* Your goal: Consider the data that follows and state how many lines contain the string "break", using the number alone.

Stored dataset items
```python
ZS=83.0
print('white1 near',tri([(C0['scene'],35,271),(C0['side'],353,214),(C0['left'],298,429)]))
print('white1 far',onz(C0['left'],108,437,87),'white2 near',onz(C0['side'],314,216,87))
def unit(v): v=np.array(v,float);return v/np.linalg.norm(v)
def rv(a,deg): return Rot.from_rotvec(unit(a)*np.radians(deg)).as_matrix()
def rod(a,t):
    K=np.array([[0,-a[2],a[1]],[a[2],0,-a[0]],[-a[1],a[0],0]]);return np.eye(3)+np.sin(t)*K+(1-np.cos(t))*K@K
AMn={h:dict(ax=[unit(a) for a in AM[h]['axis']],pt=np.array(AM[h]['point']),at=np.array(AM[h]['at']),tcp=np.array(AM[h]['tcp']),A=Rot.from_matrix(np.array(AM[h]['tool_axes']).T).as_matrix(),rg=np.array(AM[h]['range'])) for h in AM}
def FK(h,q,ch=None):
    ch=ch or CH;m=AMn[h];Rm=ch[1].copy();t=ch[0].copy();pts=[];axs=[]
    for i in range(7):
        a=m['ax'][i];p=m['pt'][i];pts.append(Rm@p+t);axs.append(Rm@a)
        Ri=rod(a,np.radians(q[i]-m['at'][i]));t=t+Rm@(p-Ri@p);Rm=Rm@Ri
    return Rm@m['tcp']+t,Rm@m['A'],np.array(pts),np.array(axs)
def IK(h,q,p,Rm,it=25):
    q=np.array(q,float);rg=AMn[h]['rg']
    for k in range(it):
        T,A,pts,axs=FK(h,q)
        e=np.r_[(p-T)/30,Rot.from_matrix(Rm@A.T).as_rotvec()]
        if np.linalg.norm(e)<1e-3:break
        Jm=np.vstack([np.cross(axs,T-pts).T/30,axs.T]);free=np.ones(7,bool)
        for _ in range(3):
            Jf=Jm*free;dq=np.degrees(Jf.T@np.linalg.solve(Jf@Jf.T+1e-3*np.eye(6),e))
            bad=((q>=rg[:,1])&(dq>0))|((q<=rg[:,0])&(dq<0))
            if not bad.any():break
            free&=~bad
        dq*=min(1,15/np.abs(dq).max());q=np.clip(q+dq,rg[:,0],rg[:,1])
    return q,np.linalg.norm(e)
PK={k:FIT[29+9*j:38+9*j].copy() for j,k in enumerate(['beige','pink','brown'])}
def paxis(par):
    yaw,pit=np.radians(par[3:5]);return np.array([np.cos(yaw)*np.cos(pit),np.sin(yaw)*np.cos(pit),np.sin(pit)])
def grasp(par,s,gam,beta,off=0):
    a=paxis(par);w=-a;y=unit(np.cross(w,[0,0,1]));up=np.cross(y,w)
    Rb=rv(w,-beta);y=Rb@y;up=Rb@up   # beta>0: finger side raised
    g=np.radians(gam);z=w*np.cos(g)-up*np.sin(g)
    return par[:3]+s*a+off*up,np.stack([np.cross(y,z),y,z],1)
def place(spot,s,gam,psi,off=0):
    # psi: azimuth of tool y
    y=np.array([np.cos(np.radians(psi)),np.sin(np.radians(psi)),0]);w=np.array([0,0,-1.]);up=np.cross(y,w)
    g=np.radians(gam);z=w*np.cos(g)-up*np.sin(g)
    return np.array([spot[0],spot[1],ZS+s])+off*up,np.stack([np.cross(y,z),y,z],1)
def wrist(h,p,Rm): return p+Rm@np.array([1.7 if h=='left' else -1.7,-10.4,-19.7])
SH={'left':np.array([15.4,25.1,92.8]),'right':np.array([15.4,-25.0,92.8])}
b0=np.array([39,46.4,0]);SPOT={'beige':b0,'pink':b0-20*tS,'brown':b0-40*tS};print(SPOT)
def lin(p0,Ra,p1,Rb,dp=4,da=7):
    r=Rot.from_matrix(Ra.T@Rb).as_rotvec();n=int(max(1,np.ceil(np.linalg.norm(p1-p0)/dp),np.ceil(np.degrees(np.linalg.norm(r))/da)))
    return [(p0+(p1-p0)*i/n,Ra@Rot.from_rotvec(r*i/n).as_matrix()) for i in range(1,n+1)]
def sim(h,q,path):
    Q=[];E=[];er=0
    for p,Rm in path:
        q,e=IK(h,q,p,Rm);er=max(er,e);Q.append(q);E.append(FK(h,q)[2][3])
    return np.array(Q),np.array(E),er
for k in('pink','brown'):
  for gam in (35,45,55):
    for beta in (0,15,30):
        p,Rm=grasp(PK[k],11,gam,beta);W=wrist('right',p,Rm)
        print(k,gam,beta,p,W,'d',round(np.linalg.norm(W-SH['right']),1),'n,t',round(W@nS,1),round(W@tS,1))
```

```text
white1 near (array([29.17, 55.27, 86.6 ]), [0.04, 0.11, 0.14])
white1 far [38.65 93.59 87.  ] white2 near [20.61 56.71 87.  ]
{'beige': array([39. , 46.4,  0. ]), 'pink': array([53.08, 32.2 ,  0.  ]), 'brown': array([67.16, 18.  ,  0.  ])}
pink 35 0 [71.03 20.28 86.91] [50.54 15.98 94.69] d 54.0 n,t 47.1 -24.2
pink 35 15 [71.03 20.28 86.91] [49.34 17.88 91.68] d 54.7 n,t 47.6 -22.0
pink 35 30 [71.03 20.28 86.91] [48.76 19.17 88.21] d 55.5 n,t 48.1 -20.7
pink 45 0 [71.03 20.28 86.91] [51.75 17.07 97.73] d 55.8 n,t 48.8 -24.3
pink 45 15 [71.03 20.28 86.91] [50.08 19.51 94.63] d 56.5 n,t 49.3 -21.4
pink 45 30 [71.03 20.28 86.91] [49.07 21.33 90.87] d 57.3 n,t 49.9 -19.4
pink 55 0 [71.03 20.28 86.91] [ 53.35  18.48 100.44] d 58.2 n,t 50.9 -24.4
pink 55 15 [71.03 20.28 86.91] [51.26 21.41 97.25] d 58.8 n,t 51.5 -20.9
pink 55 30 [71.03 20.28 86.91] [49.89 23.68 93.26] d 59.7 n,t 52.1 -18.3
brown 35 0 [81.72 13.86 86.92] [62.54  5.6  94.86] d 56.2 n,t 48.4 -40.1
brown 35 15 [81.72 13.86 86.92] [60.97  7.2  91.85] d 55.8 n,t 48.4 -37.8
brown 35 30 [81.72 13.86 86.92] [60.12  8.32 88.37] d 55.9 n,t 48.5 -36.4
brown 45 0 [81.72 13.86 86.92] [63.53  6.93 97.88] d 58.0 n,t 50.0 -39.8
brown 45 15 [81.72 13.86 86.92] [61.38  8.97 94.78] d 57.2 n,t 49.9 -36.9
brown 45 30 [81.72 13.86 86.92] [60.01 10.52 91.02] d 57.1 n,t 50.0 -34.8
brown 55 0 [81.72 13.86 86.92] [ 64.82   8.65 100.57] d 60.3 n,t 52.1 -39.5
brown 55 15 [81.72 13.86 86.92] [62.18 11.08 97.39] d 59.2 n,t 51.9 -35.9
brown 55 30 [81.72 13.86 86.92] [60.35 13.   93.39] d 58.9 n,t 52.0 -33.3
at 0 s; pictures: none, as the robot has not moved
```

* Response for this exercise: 2